В первый же день войны наше правительство позаботилось о том, чтобы все советские граждане, оказавшиеся к этому времени в Германии и в оккупированной ею Европе, имели возможность вернуться на Родину. Швеция взяла на себя обязанность защиты советских интересов в Германии, Болгария — интересов немцев в СССР. Положение Советского Союза в вопросе обмена было тяжелым в том смысле, что советских граждан в Германии было около 1500 человек. Сюда были доставлены советские люди из Норвегии, Дании, Голландии, Бельгии, Финляндии. В то же время к началу войны в СССР оставалось всего 120 немецких представителей и членов их семей. Гитлеровские власти настаивали на том, чтобы правительство СССР из числа всех советских граждан отобрало лишь 120 человек. Они угрожали, что сами отберут этих лиц. Советское правительство отклонило эти требования фашистов, и они были вынуждены согласиться на общий обмен «всех немцев на всех русских». Власти СССР и Германии через посредничество Швеции и Болгарии договорились о том, что все советские граждане должны быть доставлены немецкими властями на турецко-болгарскую границу близ города Свиленград, а немецкие граждане будут собраны у советско-турецкой границы близ города Ленинакан, чтобы затем транспортировать и тех и других на родину через Турцию.
В то время, когда мы сидели в берлинской тюрьме, в Германию прибывали советские граждане из оккупированных немцами стран. Сначала гитлеровцы держали их всех в концлагере, где заставляли выполнять бессмысленные работы — таскать доски из конца в конец лагеря. Затем их поместили в поезда, которые перегоняли из одного города в другой, и лишь только тогда, когда было достигнуто соглашение об обмене, всех советских людей доставили в Софию. Поэтому о нас и «вспомнили» гестаповцы.
После ночного бритья, несмотря на неясность того, к чему все это затеяно гестаповцами, все же радостно билось сердце. Хотелось поскорее покинуть эти душные тюремные стены, пропитанные потом и кровью. Перед глазами уже рисовались радостные встречи с советскими людьми, и нити мыслей тянулись дальше — к Москве, к Родине. Мое раздумье было прервано каким-то неясным шорохом. Время было далеко за полночь. Тюрьма спала. Но откуда-то до моего слуха доносились тихий шелест, легкое поцарапывание. И вдруг я заметил упавшую у двери на пол тонкую полоску бумажки. Она была просунута, очевидно, иглой через узкую расщелину у верхней притолоки двери. Только теперь я понял, откуда у двери иногда появлялись окурки с табаком.

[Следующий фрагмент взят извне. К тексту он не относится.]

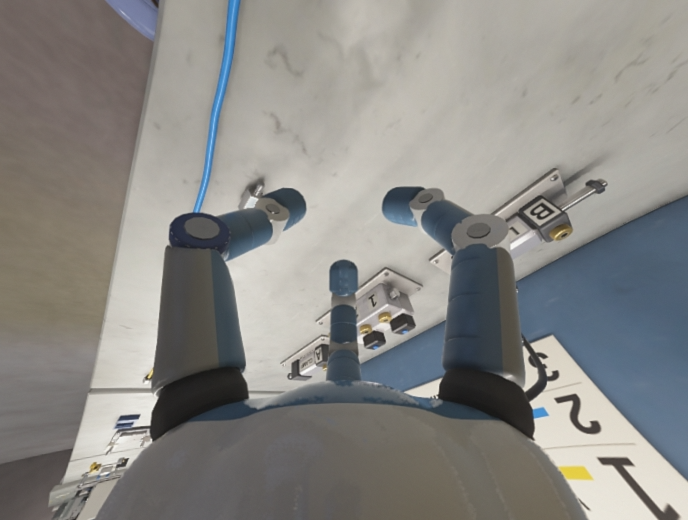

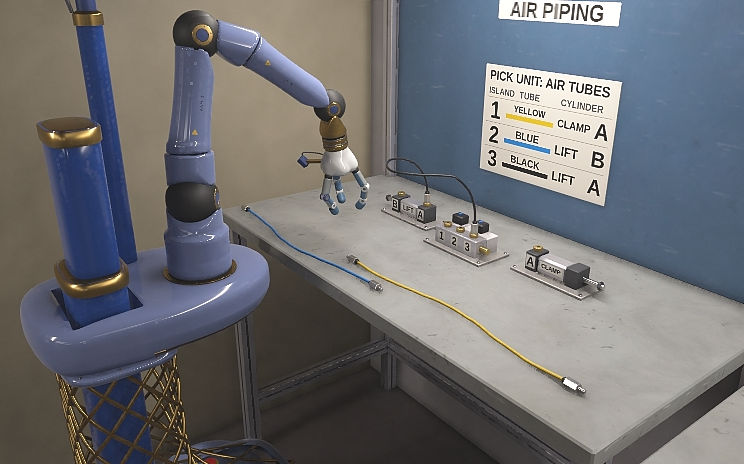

Это заботились обо мне упомянутые мной тюремные рабочие. На поднятой бумажке я прочитал следующие слова:
«Товарищ, ты сегодня покидаешь тюрьму и вернешься на свою Родину. Помни о нас».
Итак, моя уверенность в предстоящей свободе подкреплялась теперь голосом из внешнего мира, нашими друзьями — пленниками гестапо. Я посмотрел в «глазок» и увидел по ту сторону человека. Мне хотелось на радостях чем-то отблагодарить его. Я снял свои часы, взял со стола пустую кружку и перед «глазком» стал показывать, что я опускаю их в нее. Затем кружку с часами поставил на стол.
Но часы все же так и остались при мне, несмотря на мое искреннее желание оставить их рабочему на память за добрую весть. Случилось это так.
В четыре часа ночи раздался лязг ключей. Открылась дверь, и в камеру вошел надзиратель тюрьмы; за ним следовали два здоровенных гестаповца, похожих на орангутангов. В руках надзирателя был кофейник и кусок черного хлеба.
— Выпейте на дорогу, — сказал он, — и протянул кофейник.
Я впопыхах схватил кружку и подставил под носик кофейника.
— У вас там часы, — заметил надзиратель. Смущенный, я извлек часы из кружки, но обратно мне их положить уже не удалось.
Орангутанги предложили мне следовать за ними. В канцелярии тюрьмы, где я встретил Костю, один из гестаповцев, обращаясь к нам, сказал:
— Ваша жизнь доверена нам. Вот ваши паспорта. При сопротивлении будете уложены на месте, — и похлопал при этом по портупее.
С таким «любезным» напутствием мы покинули канцелярию тюрьмы. По дороге гестаповец, развернув газету, тыкал пальцем в фотографию, на которой были изображены изуродованные трупы женщин и детей.
— Вот, — кричал он, обращаясь ко мне, — любуйтесь тем, что делают ваши большевики, — зверства, садизм!
— Я журналист, — отвечаю ему, — и знаю цену этим фотографиям: сами же убили, а теперь приписываете все нам.
— Вот видишь, — говорит один орангутанг другому, — он и здесь готов вести пропаганду.
Костя предостерегающе толкает меня локтем, и разговор обрывается.